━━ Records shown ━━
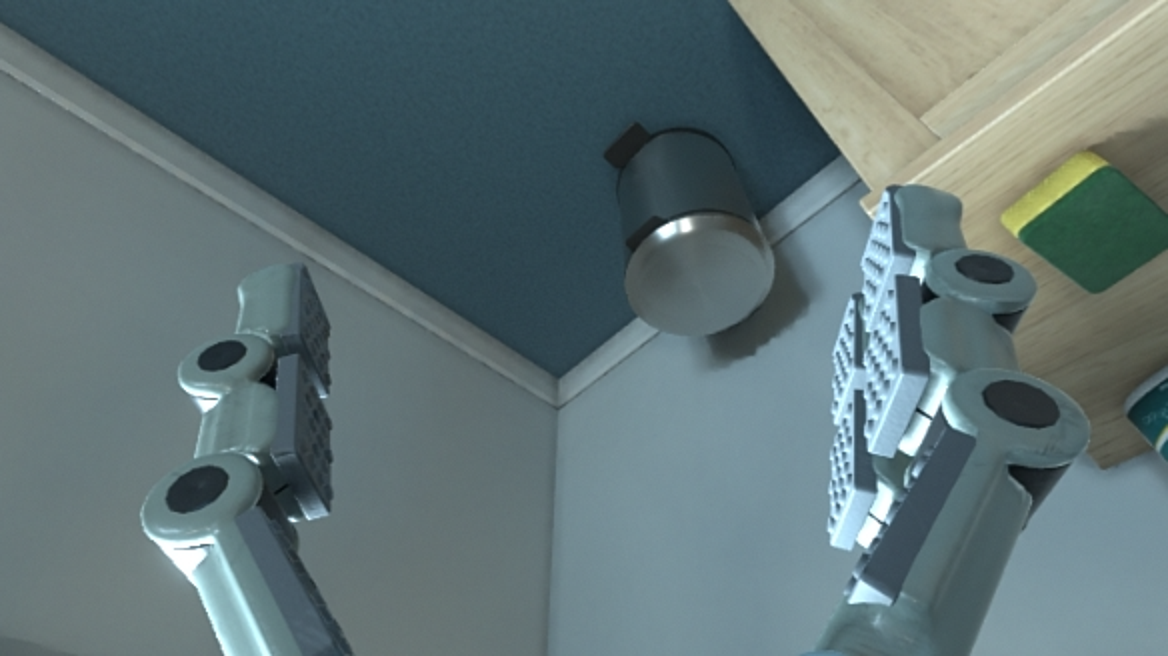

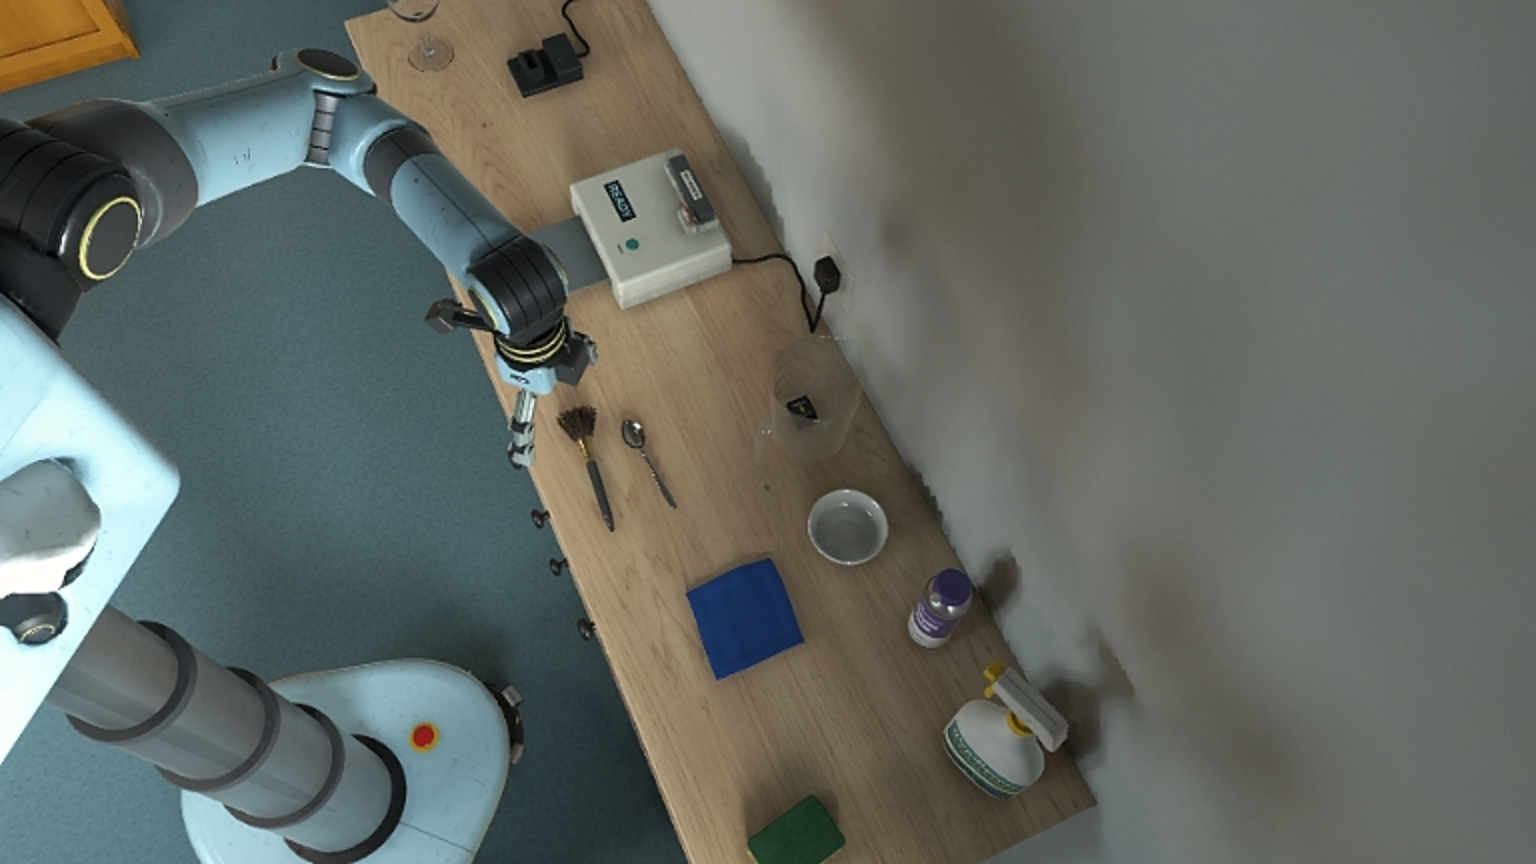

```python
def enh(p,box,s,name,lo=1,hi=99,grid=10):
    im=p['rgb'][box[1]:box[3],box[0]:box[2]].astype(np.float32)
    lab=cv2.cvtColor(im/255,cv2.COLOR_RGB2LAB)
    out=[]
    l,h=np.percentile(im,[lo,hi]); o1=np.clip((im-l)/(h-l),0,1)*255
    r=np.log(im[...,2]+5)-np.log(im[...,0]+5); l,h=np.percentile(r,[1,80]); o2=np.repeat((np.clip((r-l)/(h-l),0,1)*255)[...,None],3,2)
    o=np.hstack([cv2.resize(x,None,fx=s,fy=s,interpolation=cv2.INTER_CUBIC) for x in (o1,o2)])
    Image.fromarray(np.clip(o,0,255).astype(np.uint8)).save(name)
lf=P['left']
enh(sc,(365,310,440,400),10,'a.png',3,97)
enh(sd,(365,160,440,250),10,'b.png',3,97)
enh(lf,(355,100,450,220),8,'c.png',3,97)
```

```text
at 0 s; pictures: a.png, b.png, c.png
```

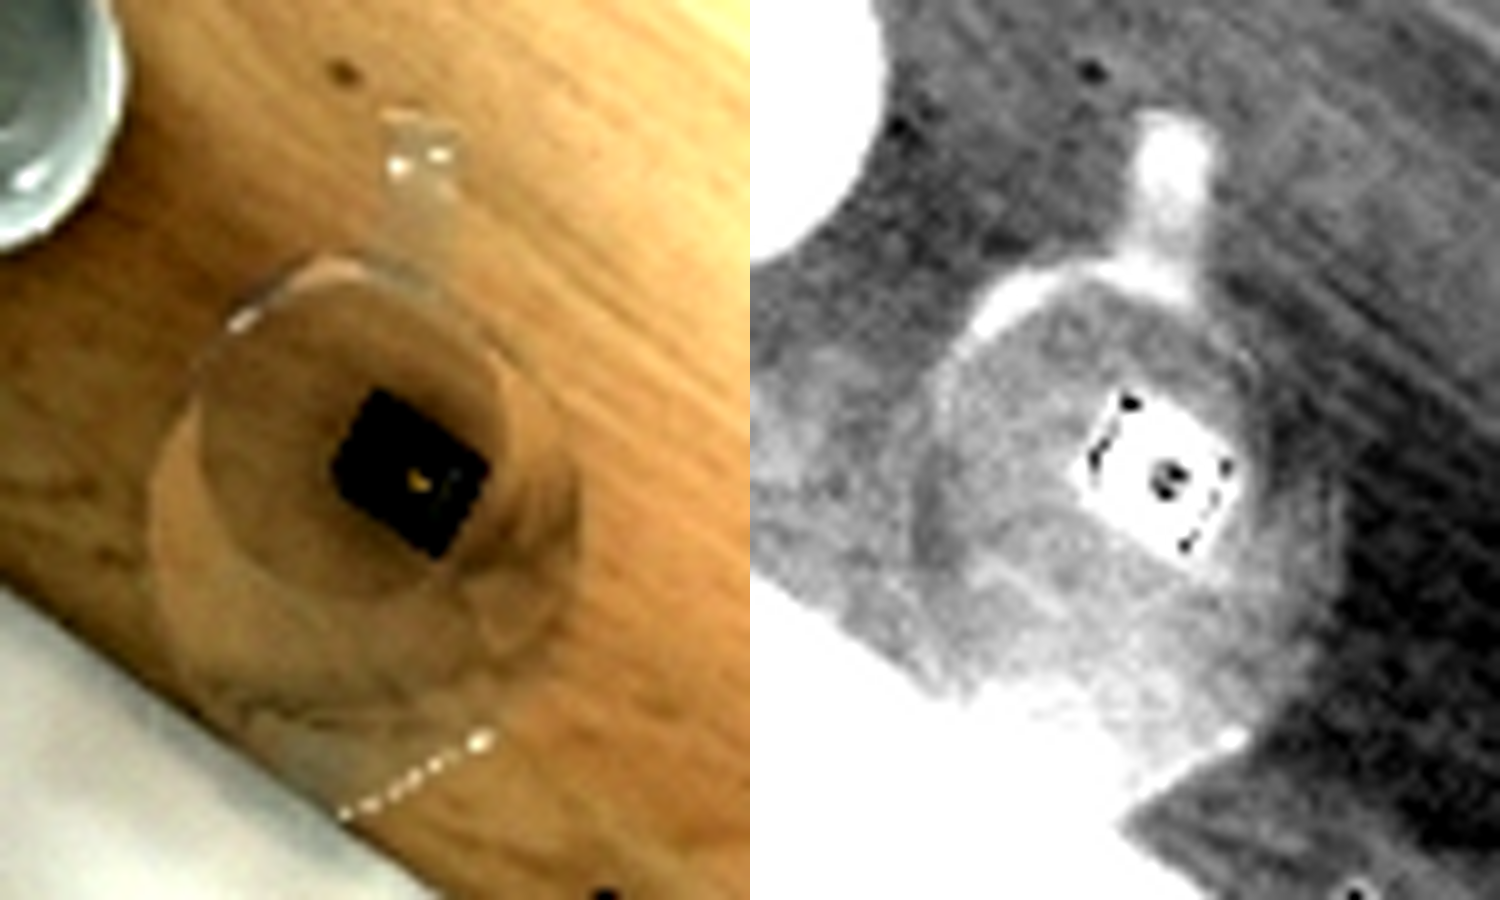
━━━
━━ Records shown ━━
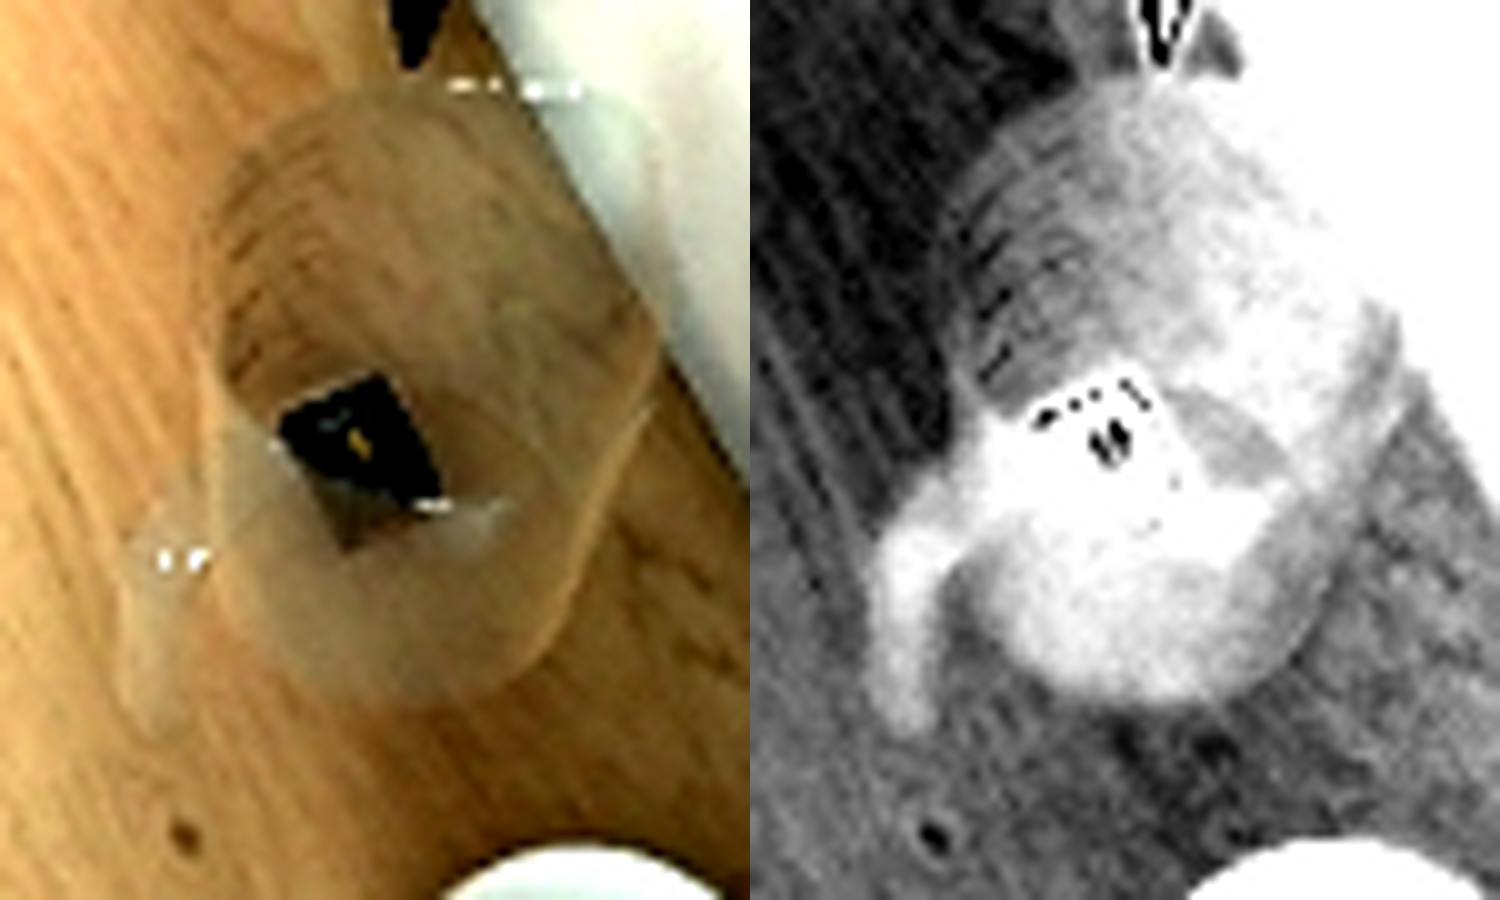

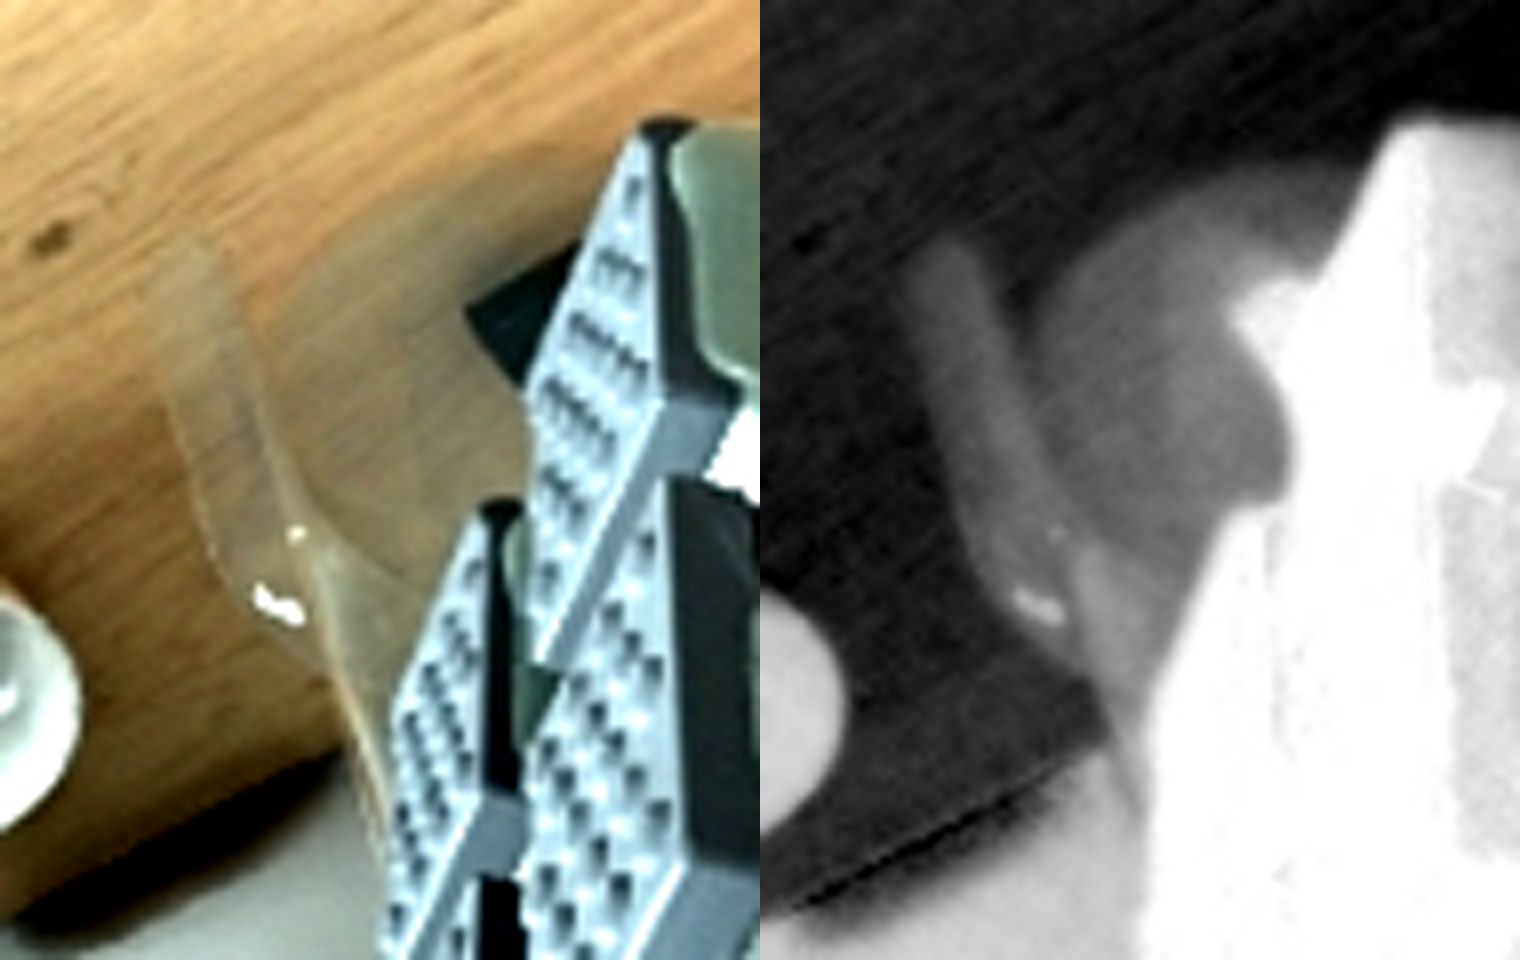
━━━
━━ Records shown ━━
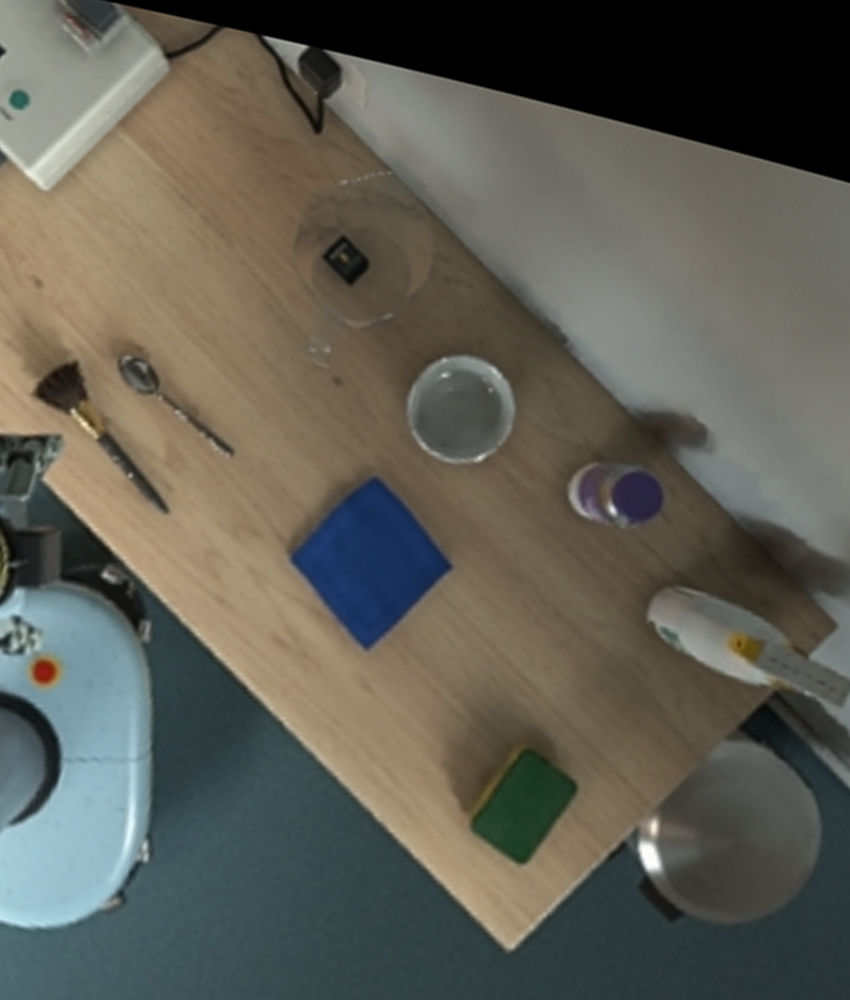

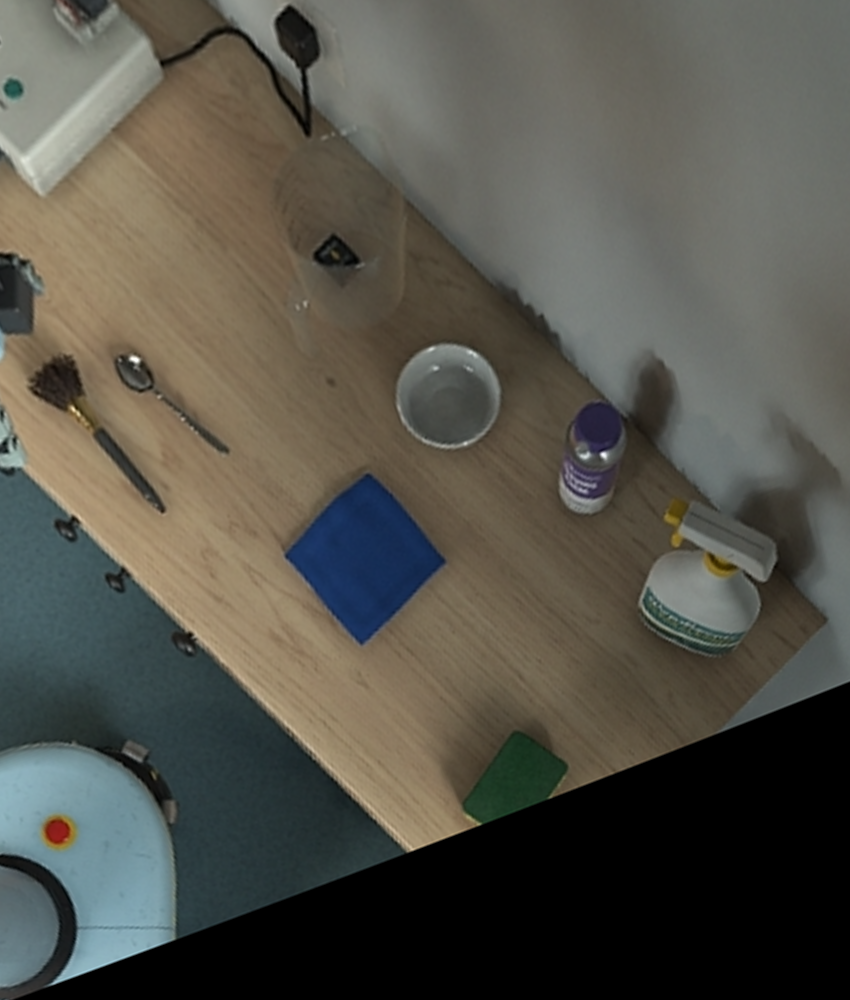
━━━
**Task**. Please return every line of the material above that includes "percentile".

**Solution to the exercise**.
    l,h=np.percentile(im,[lo,hi]); o1=np.clip((im-l)/(h-l),0,1)*255
    r=np.log(im[...,2]+5)-np.log(im[...,0]+5); l,h=np.percentile(r,[1,80]); o2=np.repeat((np.clip((r-l)/(h-l),0,1)*255)[...,None],3,2)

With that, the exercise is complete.